Cette même femme s'adresse directement au public, disant qu'elle va résumer la fin de la pièce. Elle fait référence au mythe de Déméter, reliant ce mythe avec la pièce.
La pièce s’accélère alors soudainement, comme des images les unes après les autres, des femmes qui se frottent le postérieur contre le mur, pour faire apparaître un dessin sur le mur, qui s'accroche au mur à l'aide d'une agrafeuse, elle s'accroche les vêtements, mais aussi avec du papier, enfermant la victime dans celui-ci. Bloquant leurs mouvements, mais aussi la vue suscitant l'immobilisation du corps et de l'utilisation de celui-ci.
Comme un rêve qui ne s'arrête jamais, on abandonne alors l'idée de cohérence, et on se lance juste emporter par les différentes histoires, images que le spectacle tente de nous donner, avec plus ou moins de mal.
On a alors l'impression qu'il ne veut rien dire, ou rien nous apprendre, nous donnant quelques indices sans pourtant l'expliquer de manière claire. A la fin, on se demande s’il y a un fil conducteur. Une pièce avec très peu de dialogue, la musique est omniprésente ne laissant pas place à la parole, les gestes sont parfois exagérés, pour susciter le rire chez le spectateur, mais aussi devant les scènes extravagantes, parfois sortie de nul part.

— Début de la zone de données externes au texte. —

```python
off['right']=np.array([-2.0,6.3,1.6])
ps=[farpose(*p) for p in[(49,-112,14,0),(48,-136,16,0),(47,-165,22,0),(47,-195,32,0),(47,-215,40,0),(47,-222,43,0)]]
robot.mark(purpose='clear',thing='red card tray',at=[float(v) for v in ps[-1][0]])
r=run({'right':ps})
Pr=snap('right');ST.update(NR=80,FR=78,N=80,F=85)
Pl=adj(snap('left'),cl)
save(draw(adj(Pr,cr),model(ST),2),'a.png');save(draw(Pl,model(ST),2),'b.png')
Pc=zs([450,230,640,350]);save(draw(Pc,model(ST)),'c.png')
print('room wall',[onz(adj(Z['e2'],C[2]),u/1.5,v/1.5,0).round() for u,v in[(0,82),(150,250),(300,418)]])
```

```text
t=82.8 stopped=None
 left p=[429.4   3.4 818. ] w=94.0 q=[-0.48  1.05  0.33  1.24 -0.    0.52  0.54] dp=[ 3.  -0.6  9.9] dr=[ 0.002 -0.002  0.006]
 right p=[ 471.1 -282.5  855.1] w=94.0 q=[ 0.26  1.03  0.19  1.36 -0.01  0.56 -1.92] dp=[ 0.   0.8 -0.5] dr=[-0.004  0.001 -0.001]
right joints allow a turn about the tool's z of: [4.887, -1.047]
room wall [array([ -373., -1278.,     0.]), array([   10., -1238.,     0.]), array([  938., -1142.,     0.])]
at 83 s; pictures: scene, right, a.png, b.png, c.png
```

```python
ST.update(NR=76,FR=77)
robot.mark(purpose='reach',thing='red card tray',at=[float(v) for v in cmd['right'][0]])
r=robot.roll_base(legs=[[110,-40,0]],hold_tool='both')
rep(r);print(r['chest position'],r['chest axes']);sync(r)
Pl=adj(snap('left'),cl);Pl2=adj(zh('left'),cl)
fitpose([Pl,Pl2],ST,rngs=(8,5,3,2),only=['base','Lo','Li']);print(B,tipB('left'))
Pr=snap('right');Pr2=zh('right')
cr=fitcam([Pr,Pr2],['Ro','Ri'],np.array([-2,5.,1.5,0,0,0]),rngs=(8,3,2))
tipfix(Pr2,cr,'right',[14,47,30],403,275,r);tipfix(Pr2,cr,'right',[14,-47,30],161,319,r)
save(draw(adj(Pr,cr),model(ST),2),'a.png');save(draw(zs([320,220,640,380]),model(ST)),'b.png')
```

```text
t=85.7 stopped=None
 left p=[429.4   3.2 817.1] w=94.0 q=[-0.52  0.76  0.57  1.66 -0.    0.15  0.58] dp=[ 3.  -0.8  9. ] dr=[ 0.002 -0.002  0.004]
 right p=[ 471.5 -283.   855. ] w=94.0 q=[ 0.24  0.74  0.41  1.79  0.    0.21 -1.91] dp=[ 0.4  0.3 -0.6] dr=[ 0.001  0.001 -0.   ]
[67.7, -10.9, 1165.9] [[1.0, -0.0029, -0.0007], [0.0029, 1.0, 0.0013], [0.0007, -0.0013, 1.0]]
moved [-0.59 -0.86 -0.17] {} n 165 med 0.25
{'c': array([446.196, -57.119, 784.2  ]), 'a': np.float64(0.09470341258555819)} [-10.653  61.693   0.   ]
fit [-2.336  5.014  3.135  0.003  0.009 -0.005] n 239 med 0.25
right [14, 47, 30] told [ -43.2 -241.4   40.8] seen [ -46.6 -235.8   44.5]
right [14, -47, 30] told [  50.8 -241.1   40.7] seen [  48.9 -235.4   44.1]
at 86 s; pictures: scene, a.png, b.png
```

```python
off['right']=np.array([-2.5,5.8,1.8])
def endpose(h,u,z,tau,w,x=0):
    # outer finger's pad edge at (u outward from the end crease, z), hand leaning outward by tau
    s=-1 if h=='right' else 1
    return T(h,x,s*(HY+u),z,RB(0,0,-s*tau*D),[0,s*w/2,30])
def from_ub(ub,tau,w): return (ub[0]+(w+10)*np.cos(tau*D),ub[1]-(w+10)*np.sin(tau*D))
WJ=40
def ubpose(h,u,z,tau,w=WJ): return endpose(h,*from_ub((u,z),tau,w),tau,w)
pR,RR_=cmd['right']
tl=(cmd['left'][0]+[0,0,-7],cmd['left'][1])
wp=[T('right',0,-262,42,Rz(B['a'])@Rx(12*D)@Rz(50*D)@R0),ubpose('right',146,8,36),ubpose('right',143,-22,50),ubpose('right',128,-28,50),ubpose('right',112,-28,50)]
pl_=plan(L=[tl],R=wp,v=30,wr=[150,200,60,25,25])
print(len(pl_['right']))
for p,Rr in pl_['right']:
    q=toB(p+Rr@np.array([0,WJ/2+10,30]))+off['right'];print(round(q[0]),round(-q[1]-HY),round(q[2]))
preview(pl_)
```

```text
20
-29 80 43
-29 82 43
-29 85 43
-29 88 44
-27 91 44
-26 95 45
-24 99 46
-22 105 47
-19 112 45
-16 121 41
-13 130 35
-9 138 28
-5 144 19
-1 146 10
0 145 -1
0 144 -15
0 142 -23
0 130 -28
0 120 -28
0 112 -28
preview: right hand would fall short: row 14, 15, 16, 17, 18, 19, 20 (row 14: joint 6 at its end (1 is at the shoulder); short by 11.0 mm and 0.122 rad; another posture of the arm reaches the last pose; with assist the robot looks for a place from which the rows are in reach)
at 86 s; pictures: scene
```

Comme j’ai mentionné dans la description du spectacle, le visuel prend une grande importance dans le déroulé du spectacle, avec une absence de dialogue et l’omniprésence de la musique, ainsi que du chant d’opéra. La musique empêche le dialogue, elle tente de recouvrir les personnages, les suffocants sous les notes, .
Comme un instrument d’amour qui tente de se faire entendre qu’on essaye de faire fonctionner encore et encore. Un spectacle qu’on peut comparer avec Pelléas et Mélisande qui était aussi au Tandem le 7 février 2023 à 20h30. Une œuvre tournée autour de la musique d’orchestre, du chant lyrique, mais aussi des thèmes comme la cruauté, la mort, l’amour.
Deux spectacles avec des thématiques similaires ainsi que le procédé de mettre en avant un orchestre pour accompagner l’action, un orchestre qui dans les deux pièces est présent sur scène, comme au final un personnage a part entière, présent et important dans le déroulé de celui-ci.
Et qui finalement laisse la liberté au spectateur de spéculer sur son identité, un orchestre qui représente la mort, l’amour, le rêve, tout aussi bien qu’un être vivant sur scène, un choix infini est donc présenté aux spectateurs, autant sur ce que la pièce nous inspire, nous raconte que sur la véritable identité des personnages qui au final n’est jamais vraiment dévoilé, et ce tout le long de la pièce.